The Islamic movement could thus be trusted to stand by its word, making it a credible negotiating partner, while its apparent ability to extract concessions from Israel, unlike the hapless Palestinian Authority doing Israel’s bidding but getting no returns, enhanced Hamas’s stature among Palestinians.  For Israel these developments constituted a veritable disaster. It could no longer justify shunning Hamas, and it would be only a matter of time before international pressure in particular from the Europeans would be exerted on it to negotiate. The prospect of an incoming U.S. administration negotiating with Iran and Hamas, and moving closer to the international consensus for settling the Israel-Palestine conflict, which some U.S. policymakers now advocate, would have further highlighted Israel’s intransigence.  In an alternative scenario, speculated on by Nasrallah, the incoming American administration plans to convene an international peace conference of “Americans, Israelis, Europeans and so-called Arab moderates” to impose a settlement.  The one obstacle is “Palestinian resistance and the Hamas government in Gaza,” and “getting rid of this stumbling block is…the true goal of the war.”

In either case, Israel needed to provoke Hamas into breaking the truce, and then radicalize or destroy it, thereby eliminating it as a legitimate negotiating partner.  It is not the first time Israel confronted such a diabolical threat—an Arab League peace initiative, Palestinian support for a two-state settlement and a Palestinian ceasefire—and not the first time it embarked on provocation and war to overcome it.

Israeli Foreign Minister Tzipi Livni stated in early December 2008 that although Israel wanted to create a temporary period of calm with Hamas, an extended truce “harms the Israeli strategic goal, empowers Hamas, and gives the impression that Israel recognizes the movement.” Translation: a protracted ceasefire that enhanced Hamas’s credibility would have undermined Israel’s strategic goal of retaining control of the West Bank.  As far back as March 2007 Israel had decided on attacking Hamas, and only negotiated the June truce because “the Israeli army needed time to prepare.” Once all the pieces were in place, Israel only lacked a pretext.  On 4 November, while the American media were riveted on election day, Israel broke the ceasefire by killing seven Palestinian militants, on the flimsy excuse that Hamas was digging a tunnel to abduct Israeli soldiers, and knowing full well that its operation would provoke Hamas into hitting back. “Last week’s ‘ticking tunnel,’ dug ostensibly to facilitate the abduction of Israeli soldiers,” Haaretz reported in mid-November was not a clear and present danger: Its existence was always known and its use could have been prevented on the Israeli side, or at least the soldiers stationed beside it removed from harm’s way.  It is impossible to claim that those who decided to blow up the tunnel were simply being thoughtless.  The military establishment was aware of the immediate implications of the measure, as well as of the fact that the policy of “controlled entry” into a narrow area of the Strip leads to the same place: an end to the lull.  That is policy—not a tactical decision by a commander on the ground.

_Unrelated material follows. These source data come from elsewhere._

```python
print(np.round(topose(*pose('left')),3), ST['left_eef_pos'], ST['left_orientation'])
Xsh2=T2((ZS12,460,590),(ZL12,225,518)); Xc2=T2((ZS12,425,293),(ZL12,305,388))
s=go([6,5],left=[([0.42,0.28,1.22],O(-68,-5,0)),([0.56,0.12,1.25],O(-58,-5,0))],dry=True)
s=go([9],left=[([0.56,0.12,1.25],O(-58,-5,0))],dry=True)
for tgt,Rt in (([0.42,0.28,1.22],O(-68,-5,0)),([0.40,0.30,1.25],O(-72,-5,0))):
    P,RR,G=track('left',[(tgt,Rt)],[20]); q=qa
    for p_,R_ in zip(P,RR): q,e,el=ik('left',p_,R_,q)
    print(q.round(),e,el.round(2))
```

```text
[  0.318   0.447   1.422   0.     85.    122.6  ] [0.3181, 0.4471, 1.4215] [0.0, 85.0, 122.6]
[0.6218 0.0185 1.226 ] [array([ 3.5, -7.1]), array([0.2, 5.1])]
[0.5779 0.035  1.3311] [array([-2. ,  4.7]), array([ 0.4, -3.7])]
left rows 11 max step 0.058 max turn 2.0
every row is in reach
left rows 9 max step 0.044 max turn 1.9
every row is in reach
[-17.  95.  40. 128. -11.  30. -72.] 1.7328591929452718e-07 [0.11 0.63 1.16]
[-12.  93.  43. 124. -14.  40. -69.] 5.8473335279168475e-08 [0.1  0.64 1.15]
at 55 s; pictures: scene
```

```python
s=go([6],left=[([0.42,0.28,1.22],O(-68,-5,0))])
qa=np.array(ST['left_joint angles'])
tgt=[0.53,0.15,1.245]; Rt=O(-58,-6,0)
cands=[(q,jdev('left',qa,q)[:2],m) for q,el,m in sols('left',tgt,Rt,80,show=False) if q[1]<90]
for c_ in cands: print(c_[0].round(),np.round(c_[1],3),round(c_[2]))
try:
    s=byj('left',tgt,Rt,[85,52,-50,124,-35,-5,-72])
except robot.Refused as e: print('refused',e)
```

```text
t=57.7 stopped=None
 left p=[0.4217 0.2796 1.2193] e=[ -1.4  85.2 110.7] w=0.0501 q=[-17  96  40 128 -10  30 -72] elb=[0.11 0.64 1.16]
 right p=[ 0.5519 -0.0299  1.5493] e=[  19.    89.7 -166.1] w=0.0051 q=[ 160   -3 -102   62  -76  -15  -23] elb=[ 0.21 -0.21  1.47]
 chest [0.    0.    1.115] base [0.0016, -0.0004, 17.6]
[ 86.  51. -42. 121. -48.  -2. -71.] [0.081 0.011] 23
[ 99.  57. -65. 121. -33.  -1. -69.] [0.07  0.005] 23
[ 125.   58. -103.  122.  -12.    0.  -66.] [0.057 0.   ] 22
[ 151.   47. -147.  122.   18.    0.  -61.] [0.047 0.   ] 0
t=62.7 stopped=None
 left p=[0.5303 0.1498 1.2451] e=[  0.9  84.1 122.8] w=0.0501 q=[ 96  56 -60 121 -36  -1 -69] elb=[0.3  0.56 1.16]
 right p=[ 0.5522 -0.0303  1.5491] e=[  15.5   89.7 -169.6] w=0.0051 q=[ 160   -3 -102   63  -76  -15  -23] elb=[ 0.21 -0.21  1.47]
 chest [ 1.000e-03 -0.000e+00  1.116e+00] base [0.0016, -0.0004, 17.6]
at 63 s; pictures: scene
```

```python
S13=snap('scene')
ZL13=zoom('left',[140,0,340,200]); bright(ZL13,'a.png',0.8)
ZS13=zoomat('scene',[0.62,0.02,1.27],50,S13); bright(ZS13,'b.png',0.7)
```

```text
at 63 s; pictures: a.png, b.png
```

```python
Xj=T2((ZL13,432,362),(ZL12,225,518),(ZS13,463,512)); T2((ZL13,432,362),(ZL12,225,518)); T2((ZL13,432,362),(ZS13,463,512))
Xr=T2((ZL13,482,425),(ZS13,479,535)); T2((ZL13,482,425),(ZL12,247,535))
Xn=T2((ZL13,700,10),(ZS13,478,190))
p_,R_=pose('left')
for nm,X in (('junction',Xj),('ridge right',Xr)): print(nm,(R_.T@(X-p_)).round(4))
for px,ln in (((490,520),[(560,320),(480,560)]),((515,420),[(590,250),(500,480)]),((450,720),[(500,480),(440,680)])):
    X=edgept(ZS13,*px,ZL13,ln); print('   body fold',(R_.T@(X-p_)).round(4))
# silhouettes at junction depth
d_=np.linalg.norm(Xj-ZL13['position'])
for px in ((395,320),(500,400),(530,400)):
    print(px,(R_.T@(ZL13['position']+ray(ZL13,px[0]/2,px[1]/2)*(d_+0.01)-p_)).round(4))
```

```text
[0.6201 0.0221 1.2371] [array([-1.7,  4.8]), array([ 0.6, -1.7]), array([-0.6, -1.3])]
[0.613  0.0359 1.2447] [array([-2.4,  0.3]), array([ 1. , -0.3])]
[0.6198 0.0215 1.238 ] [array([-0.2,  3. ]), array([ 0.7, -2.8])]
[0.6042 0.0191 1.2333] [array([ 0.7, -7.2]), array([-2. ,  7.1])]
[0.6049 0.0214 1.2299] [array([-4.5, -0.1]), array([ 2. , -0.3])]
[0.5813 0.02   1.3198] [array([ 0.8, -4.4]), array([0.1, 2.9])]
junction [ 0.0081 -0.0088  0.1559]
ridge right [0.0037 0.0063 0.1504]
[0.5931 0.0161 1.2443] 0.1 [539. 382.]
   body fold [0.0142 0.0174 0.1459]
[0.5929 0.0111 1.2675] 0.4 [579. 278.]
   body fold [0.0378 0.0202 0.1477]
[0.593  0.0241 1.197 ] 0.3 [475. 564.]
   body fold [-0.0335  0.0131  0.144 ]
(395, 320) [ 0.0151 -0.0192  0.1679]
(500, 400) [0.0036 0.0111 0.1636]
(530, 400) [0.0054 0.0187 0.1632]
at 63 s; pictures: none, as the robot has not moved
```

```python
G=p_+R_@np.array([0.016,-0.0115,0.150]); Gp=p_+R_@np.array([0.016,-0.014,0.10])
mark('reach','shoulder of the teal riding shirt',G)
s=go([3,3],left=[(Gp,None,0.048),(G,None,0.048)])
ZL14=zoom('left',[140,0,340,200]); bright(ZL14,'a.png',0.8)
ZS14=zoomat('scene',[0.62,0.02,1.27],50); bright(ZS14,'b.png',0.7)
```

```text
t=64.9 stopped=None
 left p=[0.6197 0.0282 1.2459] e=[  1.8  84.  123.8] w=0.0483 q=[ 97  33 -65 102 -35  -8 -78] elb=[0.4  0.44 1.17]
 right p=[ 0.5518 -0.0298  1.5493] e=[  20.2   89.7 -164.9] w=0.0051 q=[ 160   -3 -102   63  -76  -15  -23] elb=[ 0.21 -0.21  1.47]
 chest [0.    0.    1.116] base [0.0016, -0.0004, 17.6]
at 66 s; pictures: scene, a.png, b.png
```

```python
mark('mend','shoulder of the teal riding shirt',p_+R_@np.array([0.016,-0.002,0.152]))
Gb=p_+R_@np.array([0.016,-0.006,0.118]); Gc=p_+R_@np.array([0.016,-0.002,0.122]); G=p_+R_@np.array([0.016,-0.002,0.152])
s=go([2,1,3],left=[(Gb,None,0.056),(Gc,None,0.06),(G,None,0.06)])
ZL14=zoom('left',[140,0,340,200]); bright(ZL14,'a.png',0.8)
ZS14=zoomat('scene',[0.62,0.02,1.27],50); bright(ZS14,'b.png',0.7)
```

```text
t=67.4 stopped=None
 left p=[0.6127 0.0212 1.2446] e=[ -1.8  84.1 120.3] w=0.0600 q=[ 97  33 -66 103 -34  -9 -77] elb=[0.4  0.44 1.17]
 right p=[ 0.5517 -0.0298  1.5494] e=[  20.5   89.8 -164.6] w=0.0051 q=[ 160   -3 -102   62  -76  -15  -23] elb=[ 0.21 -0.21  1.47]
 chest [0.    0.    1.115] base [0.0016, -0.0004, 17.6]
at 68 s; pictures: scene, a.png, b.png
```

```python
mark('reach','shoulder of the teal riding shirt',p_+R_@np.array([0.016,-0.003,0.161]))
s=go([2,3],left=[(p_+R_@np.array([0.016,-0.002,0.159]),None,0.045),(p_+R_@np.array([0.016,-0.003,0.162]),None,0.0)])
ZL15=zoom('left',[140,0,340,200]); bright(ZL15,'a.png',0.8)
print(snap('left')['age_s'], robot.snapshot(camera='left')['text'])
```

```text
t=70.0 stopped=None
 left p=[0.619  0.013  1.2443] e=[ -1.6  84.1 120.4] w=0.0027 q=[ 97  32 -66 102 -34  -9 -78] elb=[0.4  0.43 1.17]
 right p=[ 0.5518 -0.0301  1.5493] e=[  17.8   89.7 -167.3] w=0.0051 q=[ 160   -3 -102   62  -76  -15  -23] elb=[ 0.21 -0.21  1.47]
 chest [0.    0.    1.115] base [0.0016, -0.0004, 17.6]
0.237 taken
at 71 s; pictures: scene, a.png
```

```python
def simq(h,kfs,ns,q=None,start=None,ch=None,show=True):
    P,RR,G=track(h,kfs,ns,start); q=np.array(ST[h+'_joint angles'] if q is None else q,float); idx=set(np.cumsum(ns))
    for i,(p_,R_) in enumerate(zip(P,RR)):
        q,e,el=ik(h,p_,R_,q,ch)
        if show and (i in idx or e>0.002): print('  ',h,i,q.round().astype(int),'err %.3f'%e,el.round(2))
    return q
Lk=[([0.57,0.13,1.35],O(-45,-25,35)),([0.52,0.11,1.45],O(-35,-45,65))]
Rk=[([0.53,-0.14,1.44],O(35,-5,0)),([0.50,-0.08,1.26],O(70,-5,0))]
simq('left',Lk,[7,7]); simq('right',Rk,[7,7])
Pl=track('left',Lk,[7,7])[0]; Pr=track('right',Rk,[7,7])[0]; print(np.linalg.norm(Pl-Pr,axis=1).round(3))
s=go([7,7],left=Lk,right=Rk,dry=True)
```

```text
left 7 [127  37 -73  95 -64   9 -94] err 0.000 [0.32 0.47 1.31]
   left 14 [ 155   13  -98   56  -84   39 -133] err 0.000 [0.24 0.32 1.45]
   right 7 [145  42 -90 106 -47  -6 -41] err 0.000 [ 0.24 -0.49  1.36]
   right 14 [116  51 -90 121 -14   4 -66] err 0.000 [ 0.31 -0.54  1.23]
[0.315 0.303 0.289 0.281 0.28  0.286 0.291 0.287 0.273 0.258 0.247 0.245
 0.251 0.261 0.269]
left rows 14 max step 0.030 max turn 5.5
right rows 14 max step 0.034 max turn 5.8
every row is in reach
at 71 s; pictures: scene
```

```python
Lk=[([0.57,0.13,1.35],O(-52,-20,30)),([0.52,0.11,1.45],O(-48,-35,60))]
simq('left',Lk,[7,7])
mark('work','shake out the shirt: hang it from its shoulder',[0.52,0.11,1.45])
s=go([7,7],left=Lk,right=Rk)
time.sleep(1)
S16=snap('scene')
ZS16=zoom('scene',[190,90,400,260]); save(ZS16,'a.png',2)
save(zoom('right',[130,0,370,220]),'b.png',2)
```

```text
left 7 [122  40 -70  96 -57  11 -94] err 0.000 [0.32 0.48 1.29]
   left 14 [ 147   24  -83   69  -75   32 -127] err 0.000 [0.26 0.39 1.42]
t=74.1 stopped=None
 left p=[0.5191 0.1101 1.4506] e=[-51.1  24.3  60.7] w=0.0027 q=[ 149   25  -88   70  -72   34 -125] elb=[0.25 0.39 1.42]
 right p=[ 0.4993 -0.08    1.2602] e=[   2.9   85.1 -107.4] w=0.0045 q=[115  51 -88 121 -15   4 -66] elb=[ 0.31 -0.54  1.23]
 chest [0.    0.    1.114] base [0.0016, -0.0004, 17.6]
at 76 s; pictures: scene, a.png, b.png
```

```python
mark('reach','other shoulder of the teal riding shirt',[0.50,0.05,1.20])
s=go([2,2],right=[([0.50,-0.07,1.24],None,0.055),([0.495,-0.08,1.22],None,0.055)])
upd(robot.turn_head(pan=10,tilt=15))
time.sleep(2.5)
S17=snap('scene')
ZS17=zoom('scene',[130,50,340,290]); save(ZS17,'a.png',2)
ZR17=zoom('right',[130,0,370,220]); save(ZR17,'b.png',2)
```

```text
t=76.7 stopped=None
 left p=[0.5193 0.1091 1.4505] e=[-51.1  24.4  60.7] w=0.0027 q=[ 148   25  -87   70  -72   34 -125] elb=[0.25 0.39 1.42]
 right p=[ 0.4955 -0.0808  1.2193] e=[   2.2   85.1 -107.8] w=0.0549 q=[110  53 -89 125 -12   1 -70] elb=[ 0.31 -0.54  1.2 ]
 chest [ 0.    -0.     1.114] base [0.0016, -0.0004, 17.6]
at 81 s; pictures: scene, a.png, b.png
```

After Hamas predictably resumed its rocket attacks “[i]n retaliation” (Israeli Intelligence and Terrorism Information Center), Israel could embark on yet another murderous invasion in order to foil yet another Palestinian peace offensive.

The historical context of this conflict is illuminating; that Israel repeatedly has foiled every attempt at peace with its neighbors the Palestinians is clear today, despite the elaborate claims and provocations to the contrary.  It’s for this reason I have chided the present Obama administration by saying this handwriting is on the wall; unless a strong Western government says to the Israelis it won’t fall for or accept their spin in the face of repeated attempts by the Palestinians towards peace  Israel must face being outed for the pariah it really is…if such an unequivocal statement isn’t made, Israeli genocide and atrocities against the Palestinians will continue and even escalate.  The present escalation of the conflict is a clear example.